= Benjamín Juárez Echenique =

Mexican music conductor and scholar

Benjamin Juarez Echenique is a music conductor and scholar with over four decades of experience in the arts, and was born in Mexico City on July 17, 1951. He studied in Mexico at the National School of Music, National University of Mexico, the California Institute of the Arts, where he obtained his Master of Fine Arts in Music, as well as in Italy, France and England.

He was principal guest conductor and assistant conductor of the State of Mexico Symphony Orchestra from 1979 to 1981; associate conductor of the Mexico City Philharmonic Orchestra from 1983 to 1987; and music director of the Gran Festival de la Ciudad de Mexico in 1989-90. He has lectured and run workshops on music and the arts in Mexico and abroad, where in 1984, Juarez was honored as the first Latin American to conduct an orchestra in China.

He was Head of the Music Department at the National Autonomous University of Mexico (UNAM), Musical Director of the Mexico City’s Grand Festival, and taught at the UNAM, the National Conservatory and the Superior School of Music of Institute of Fine Arts. He also founded the early music group Angelicum of Puebla, devoted to the rescue of the music of the seventeenth century from Puebla’s Cathedral Archives.

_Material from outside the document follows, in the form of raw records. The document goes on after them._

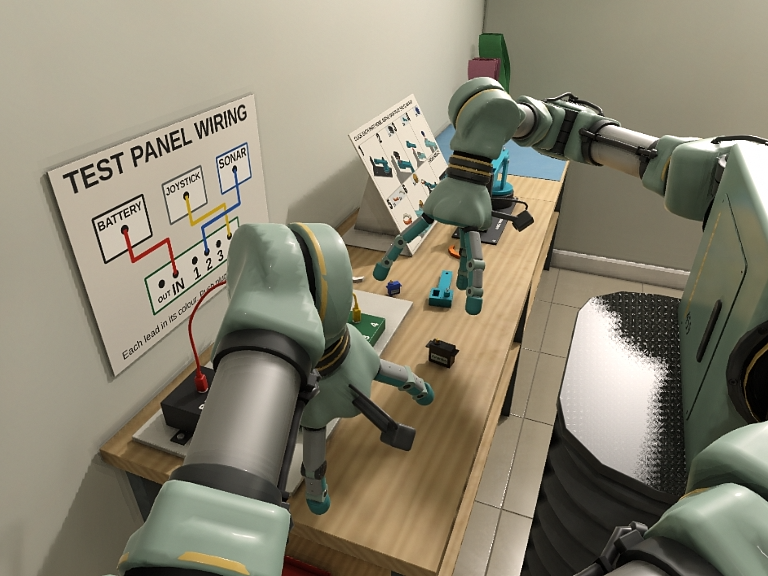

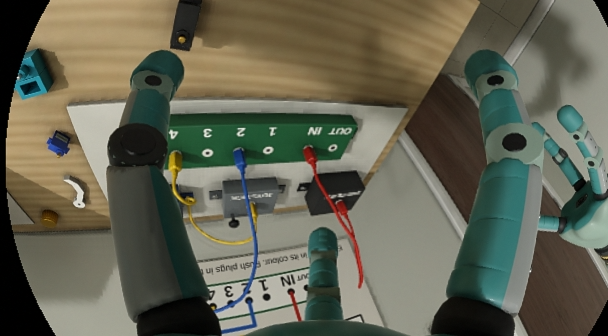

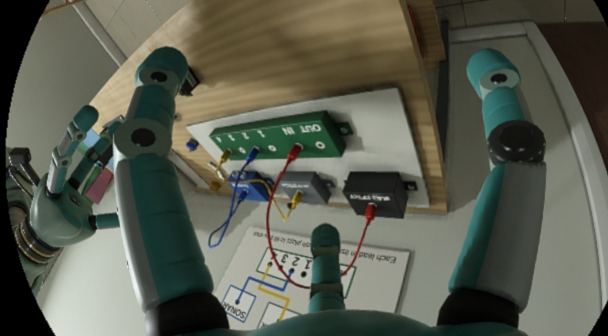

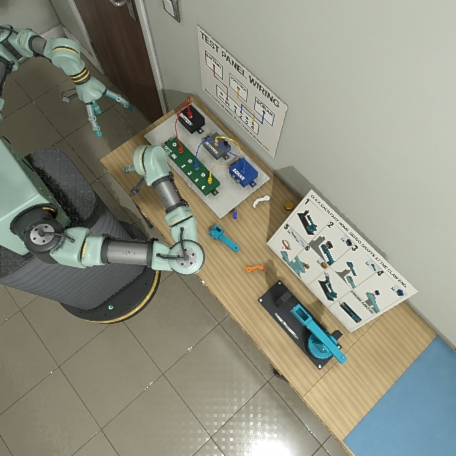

Juárez Echenique has also produced and presented hundreds of radio and television programs in Mexico. His recordings of works of Baroque Mexican masters such as Ignacio Jerusalem y Stella, Francisco Delgado, Juan Gutiérrez de Padilla, Manuel Arenzana and Fabián Ximeno for the Urtext label won him a Latin Grammy nomination in 2001. The same year he received the "Mexico Unido en sus valores Culturales" award.

From September 2006 to August 2009 he General Director of Mexico's National Arts Center Centro Nacional de las Artes CENART as the result of a civil service selection process. He was the senior member of Mexico's Civil Service in the cultural sector. He is currently affiliated to the research university Instituto Dr. Jose Ma. Luis Mora.

On August 4, 2010 Benjamin E. Juarez assumed the position of Dean of the Boston University College of Fine Arts.